Emergency physicians are often quoted as saying that emergency medicine requires the endurance of a marathoner, and the speed of a sprinter. In this fast-paced environment, undetected brain issues can pose significant, even life-threatening risks for patients. This makes acute neurology care one of the biggest challenges for emergency department (ED) care teams.

Seizures can be quite common among critically ill patients.  One study found that nearly a third of people hospitalized with acute conditions experienced seizures.i Many of these abnormal episodes are asymptomatic or may present in ways other than convulsion, so they can only be spotted through EEG monitoring. Since most EDs don’t use conventional EEG within their own department, non-convulsive seizures (NCS) and non-convulsive status epilepticus (NCSE) can go undetected or misdiagnosed in many ED patients. Research supports that spotting NCS and NCSE is challenging for emergency clinicians.  In a study conducted entirely within one ED,  seizure activity through electroencephalographic monitoring was found in nearly 40% of patients with critical symptomsii.

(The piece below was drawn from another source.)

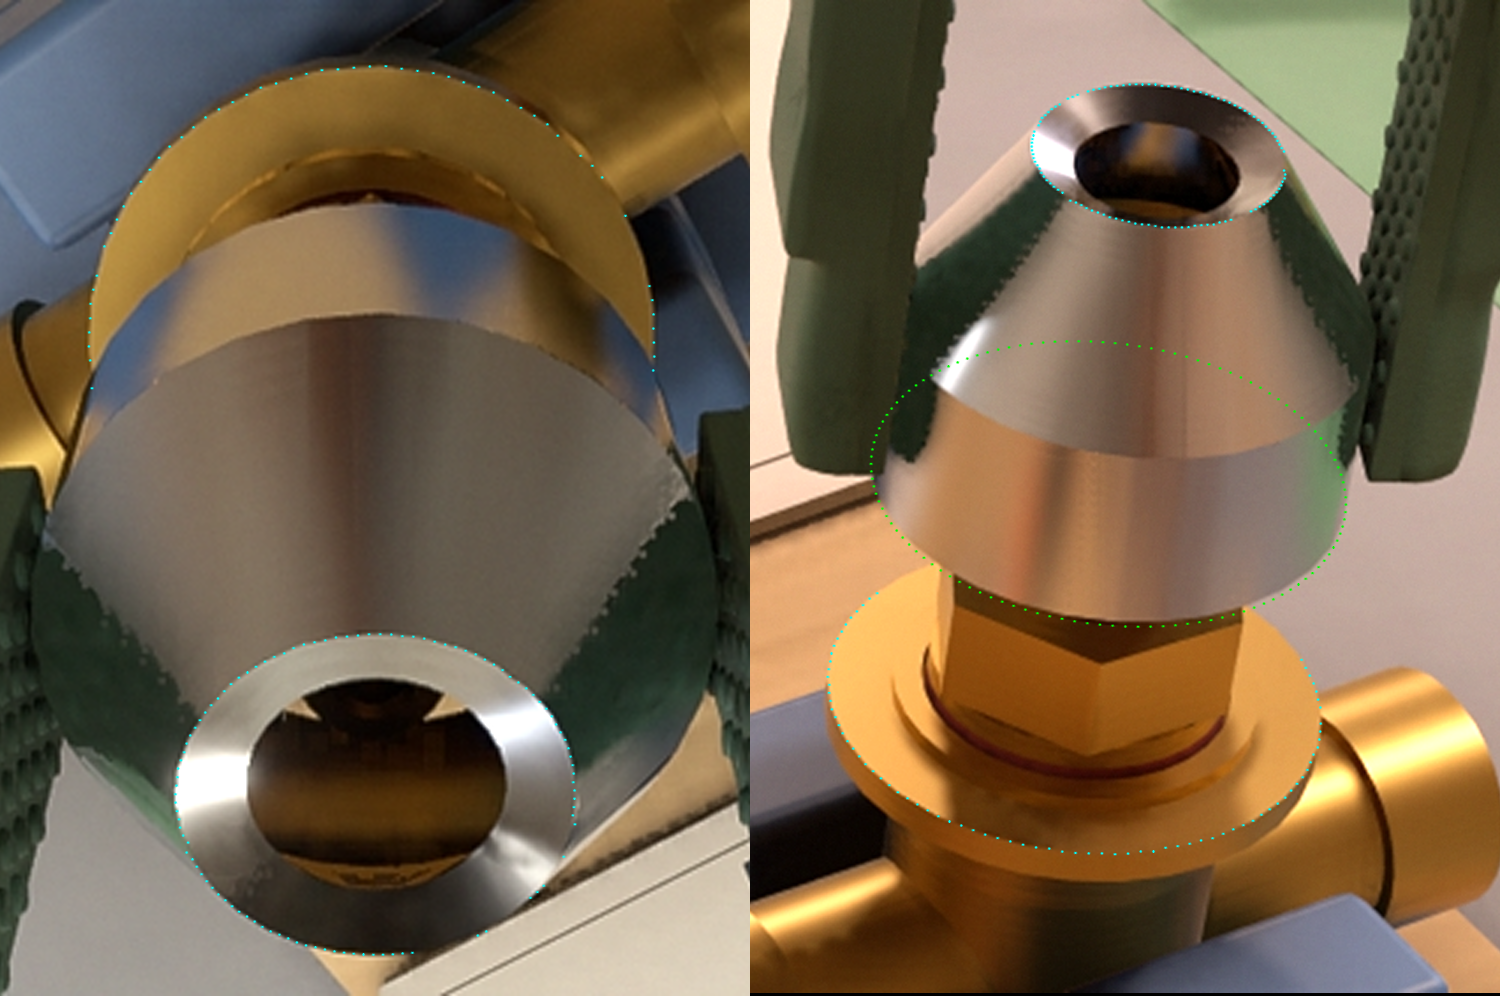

Unfortunately, conventional EEG isn’t built for the ED. The equipment can be bulky and isn’t quite as portable. Skilled specialists required for set up and monitoring may not be readily available. There may not be a neurology department in the same location. Neurology consults may not be available during off-hours. An extended timeline to diagnosis and treatment for patients with NCS and NCSE can lead to a host of problems for the ED, from disruption of workflow to poorer patient experiences, and even worsening overall health outcomes.

 

The Promise of Point-of-Care EEG  

Rapid identification of patients with potential NCS and NCSE is critical to improving both individual and overall health outcomes within the ED, along with other performance metrics important at the frontline of care. Fortunately, point-of-care EEG (POC-EEG) technology is available to help address these challenges. Designed for rapid deployment within acute care environments, POC-EEG devices offer enormous benefit to ED care teams and neurologists including:   

  • Rapid EEG monitoring to identify potential NCS and NCSE patients on a timelier basis.
  • Easy setup without the need for specially trained EEG technicians.
  • Minimal disruption to ED workflows, resulting in better performance metrics.
  • Prevention of overtreatment in patients without seizures.
  • Stronger collaboration between neurology and ED departments.
  • Reduction in unnecessary transfers to specialty neurology centers.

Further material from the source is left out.